Она появилась на Игровом поле в последний предвечерний час. Было еще светло, но воздух, как говорят в Эриноре, уже пах сумерками. Кое-кто из гвардейцев все еще стрелял из луков по ростовым мишеням, и там было на что посмотреть: длинный тисовый лук, — а он, и в самом деле, длинный, — дистанция триста футов[9] и отточенные движения крепких молодых стрелков. В другое время и под другое настроение Герда наверняка уселась бы на пологом склоне старого вала и наблюдала за соревнованием лучников. Тренировка у них, едва начавшись, всегда превращалась в азартную игру «кто кого». Кто бьет точнее. Кто стреляет быстрее или, вернее, кто пустит больше стрел за одну минуту. И, разумеется, кто закинет стрелу дальше всех. Любопытное зрелище, особенно для тех, кто разбирается в вопросе. Герда разбиралась, хотя сама стрелять из лука, по очевидным причинам, не могла. Впрочем, она девушка, ей и не надо. А вот следить за ходом поединка ей очень нравилось. Впрочем, не сегодня. Сейчас ее занимали совсем другие дела, и поэтому она пошла к мечникам.

Присела рядом с отдыхающими гвардейцами, и слово за слово — со смешками, подхихикиванием и непринужденной «стрельбой глазками» — между ними быстро завязался тот род веселого, ничего вроде бы не значащего разговора, который простолюдины называют пустым трепом или болтовней. Шумно, весело и практически ни о чем. Вернее, почти ни о чем, потому что, если барышня болтает с парнями, то в таком плетении словес всегда найдется место легкому флирту. А там — слово за слово — и флирт становится все напряженнее и острее.
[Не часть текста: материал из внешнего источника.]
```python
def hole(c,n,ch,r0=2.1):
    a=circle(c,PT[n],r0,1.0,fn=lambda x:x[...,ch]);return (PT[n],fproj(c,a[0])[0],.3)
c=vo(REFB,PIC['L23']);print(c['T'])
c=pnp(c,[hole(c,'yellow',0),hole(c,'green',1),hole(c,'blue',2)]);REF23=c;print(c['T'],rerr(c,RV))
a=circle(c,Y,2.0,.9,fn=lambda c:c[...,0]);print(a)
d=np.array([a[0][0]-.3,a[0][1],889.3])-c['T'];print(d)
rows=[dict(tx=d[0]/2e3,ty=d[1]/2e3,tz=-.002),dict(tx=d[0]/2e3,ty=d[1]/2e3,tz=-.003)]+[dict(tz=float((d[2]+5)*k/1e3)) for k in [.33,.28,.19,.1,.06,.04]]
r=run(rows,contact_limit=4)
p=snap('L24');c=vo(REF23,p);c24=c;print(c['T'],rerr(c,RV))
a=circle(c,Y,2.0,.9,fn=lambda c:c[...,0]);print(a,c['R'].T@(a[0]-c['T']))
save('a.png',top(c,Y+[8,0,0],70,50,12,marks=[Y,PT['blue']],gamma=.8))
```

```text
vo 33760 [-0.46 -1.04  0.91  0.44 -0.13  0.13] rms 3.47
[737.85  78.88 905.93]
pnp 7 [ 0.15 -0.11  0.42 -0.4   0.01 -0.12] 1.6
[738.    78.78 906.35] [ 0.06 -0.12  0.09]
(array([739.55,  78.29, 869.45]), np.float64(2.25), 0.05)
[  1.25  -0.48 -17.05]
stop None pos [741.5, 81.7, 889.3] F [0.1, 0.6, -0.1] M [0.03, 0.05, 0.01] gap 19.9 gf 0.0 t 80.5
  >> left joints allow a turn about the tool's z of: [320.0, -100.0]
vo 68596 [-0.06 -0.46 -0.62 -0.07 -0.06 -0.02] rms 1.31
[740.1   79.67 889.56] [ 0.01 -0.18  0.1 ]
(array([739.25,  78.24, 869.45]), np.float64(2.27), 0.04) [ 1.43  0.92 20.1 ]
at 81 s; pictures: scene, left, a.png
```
И поскольку Герда, норовившая обычно уйти от горячих тем и опасных намеков, на этот раз демонстрировала не детское воодушевление, которому научилась у девушек Кирсы, то и гвардейцы пошли дальше. Переглянувшись и решив между собой, кому на этот раз светит девичья любовь, они быстро разошлись кто куда, и Герда осталась наедине с Питером Хоффом. Дала воодушевившемуся парню подержать себя за руку. Искренно смутилась, когда другая его рука легла ей на бедро. Притворно испугалась, что их кто-нибудь увидит, и быстро согласилась с предложением убраться с луга под сень деревьев. Опушка крошечной березовой рощи находилась совсем рядом, буквально в нескольких шагах от них, и уже там, за первыми деревьями Герда позволила Питеру себя поцеловать.
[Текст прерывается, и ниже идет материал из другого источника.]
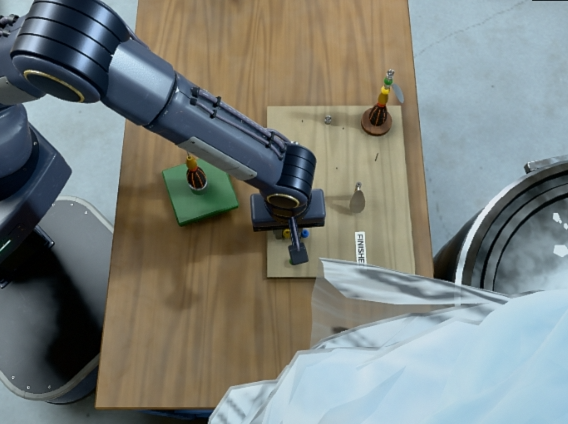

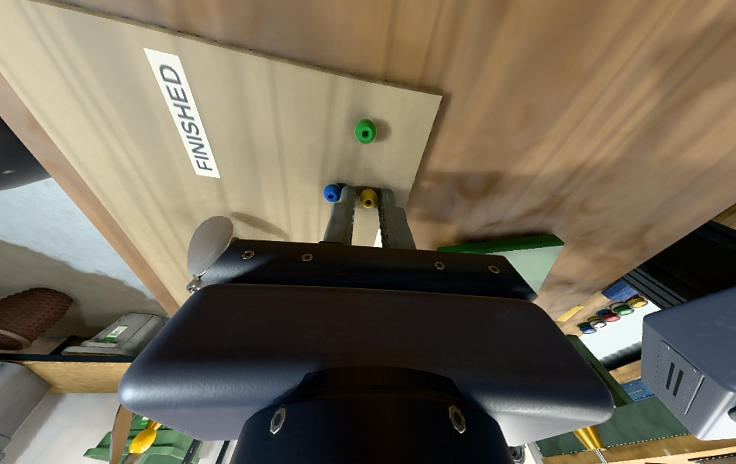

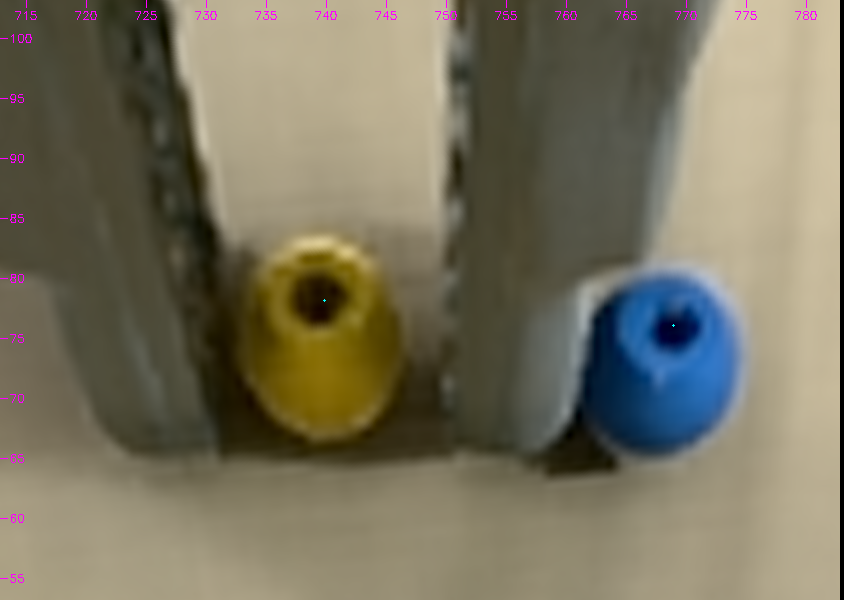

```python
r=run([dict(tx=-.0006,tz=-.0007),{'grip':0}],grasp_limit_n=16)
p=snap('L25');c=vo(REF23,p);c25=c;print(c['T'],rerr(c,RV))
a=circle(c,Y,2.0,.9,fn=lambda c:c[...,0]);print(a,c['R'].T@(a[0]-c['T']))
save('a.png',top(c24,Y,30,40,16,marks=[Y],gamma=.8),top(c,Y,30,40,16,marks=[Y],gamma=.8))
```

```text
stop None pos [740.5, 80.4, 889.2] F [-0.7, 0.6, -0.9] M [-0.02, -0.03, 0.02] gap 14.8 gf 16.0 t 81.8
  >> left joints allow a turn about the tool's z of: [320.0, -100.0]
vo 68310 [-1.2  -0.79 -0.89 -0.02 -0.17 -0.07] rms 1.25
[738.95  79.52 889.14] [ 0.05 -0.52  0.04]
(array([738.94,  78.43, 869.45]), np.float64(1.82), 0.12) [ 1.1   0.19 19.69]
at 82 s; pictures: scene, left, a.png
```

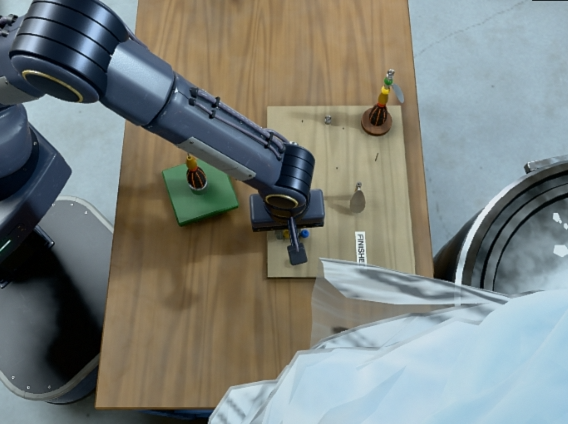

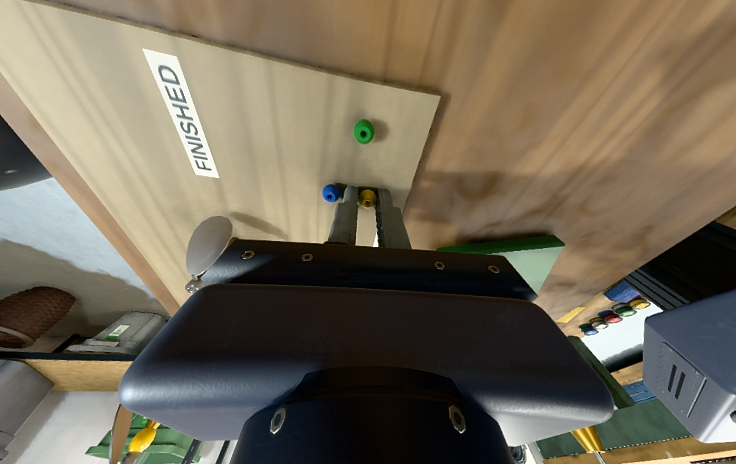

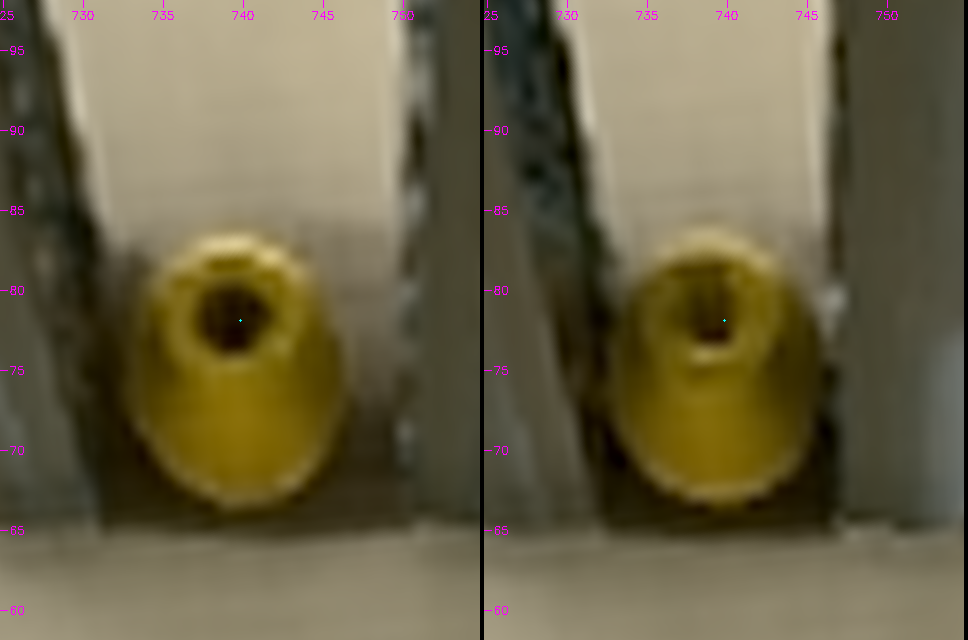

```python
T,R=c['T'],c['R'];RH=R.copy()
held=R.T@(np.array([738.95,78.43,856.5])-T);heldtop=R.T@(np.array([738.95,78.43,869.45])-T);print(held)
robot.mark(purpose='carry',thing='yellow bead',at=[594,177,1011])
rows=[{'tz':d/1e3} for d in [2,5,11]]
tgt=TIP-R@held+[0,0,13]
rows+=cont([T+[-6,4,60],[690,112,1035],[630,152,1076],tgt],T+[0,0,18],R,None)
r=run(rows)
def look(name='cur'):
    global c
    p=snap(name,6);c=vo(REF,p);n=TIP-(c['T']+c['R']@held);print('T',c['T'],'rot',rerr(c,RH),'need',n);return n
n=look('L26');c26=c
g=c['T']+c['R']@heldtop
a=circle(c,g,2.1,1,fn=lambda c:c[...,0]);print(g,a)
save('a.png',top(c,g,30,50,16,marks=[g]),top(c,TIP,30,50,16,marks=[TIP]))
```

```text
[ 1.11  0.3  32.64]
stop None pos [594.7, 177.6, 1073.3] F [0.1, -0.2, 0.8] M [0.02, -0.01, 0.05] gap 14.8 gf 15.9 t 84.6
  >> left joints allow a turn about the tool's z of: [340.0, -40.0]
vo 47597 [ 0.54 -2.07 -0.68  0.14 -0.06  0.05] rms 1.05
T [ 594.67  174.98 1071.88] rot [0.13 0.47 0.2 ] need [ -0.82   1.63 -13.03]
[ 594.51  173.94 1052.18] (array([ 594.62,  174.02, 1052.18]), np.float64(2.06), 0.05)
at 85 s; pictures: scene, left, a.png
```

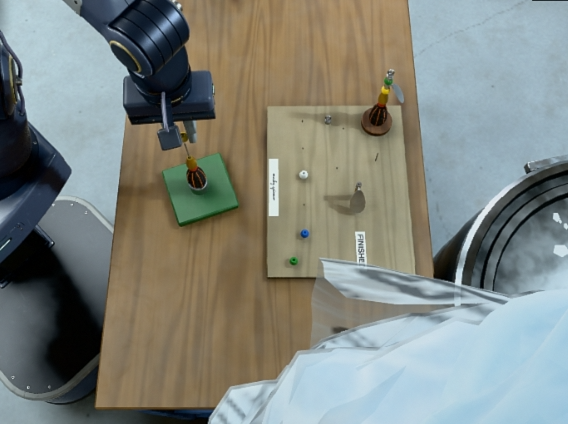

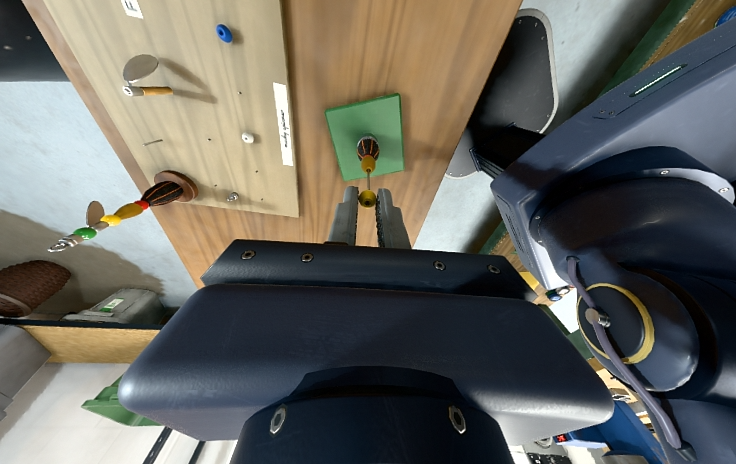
Следует отметить, это был первый поцелуй в ее жизни, но она была так напряжена и взволнована, что даже не поняла, нравится ей это или нет. А между тем осмелевшие руки Питера начали приподнимать подол ее платья, и Герда поняла, что время пришло. Она разорвала поцелуй, рванулась из рук Питера и заорала во весь голос, что-то вроде: «Караул! Насилуют!» Швы на платье были подпороты заранее. В паре мест оно и вовсе было порвано, но прорехи до времени были прикрыты лентами, наметанными на живую нитку. Достаточно было рвануться посильней, и в жалкие лохмотья превратилось не одно только платье. Порваны оказались также нижняя юбка и сорочка из тонкого полотна. Ну, а царапины на предплечьях и на икрах ног она нанесла себе заранее.
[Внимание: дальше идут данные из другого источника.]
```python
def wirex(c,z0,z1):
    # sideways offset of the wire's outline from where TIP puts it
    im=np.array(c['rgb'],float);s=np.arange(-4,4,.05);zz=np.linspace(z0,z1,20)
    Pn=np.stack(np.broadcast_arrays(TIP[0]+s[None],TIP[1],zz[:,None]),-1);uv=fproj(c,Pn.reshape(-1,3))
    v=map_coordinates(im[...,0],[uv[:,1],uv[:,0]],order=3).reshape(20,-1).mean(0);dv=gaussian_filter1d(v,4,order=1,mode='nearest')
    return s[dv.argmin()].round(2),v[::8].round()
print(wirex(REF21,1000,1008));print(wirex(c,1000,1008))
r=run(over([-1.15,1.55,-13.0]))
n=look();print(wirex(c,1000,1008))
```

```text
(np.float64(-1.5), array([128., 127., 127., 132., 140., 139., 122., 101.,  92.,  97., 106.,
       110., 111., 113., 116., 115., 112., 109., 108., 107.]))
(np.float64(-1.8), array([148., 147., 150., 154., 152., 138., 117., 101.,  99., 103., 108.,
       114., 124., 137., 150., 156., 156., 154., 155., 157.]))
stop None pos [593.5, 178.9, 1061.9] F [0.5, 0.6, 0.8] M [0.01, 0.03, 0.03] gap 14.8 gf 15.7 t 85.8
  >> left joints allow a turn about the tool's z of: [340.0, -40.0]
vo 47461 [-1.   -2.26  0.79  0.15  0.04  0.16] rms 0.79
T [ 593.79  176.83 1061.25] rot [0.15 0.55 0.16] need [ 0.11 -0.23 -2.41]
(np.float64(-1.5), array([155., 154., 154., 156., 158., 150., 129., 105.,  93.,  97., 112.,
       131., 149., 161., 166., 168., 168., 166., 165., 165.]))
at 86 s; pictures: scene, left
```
Хофф ничего не понял — просто не успел, — он был обескуражен и дезориентирован. Так бывает даже с самыми смелыми мужчинами, когда женщина в их объятьях беспричинно начинает вдруг дико орать. Естественно, он тут же ее отпустил и сам в испуге отступил прочь, а освободившаяся Герда побежала в сторону замковых ворот. Она, разумеется, знала, какое впечатление может произвести девушка в разорванном платье, с криками бегущая через Игровое поле, и она своего добилась. На ее крик обернулись все, кто мог ее слышать, — очень много очень разных людей, — а в следующее мгновение верх над законным удивлением взяла дисциплина, и за дело взялись гвардейские сержанты. Все-таки гвардейцы короля не зря едят свой хлеб. Обучены они на совесть, и каждый из них — и в особенности сержанты — отлично знает, что и как должно делать в тех или иных обстоятельствах. В случае же с Гердой ситуация была очевидна, а правила поведения на редкость просты. Один из сержантов сразу же послал несколько гвардейцев в рощу за предполагаемым насильником, который, впрочем, и не думал бежать. Другой — догнал Герду, набросил ей на плечи свой плащ и попытался успокоить, отчего она совершенно неожиданно для себя расстроилась уже по-настоящему и зарыдала навзрыд. Такой — зареванной и икающей от рыданий, — с прядями волос, выбившимися из распустившейся косы, и в разодранном в клочья платье ее и доставили в замок, где Гердой занялся уже капитан гвардейцев барон фон Вальден. Человек он был суровый. Можно сказать, жесткий, но при том решительный, чего и требует от военного мужчины столь ответственный пост. Два-три вопроса, хмурый взгляд и решение, принятое исходя из очевидных обстоятельств:

— Следуйте за мной, сударыня! — сказано было с такой интонацией и таким властным голосом, что Герда даже не подумала ослушаться.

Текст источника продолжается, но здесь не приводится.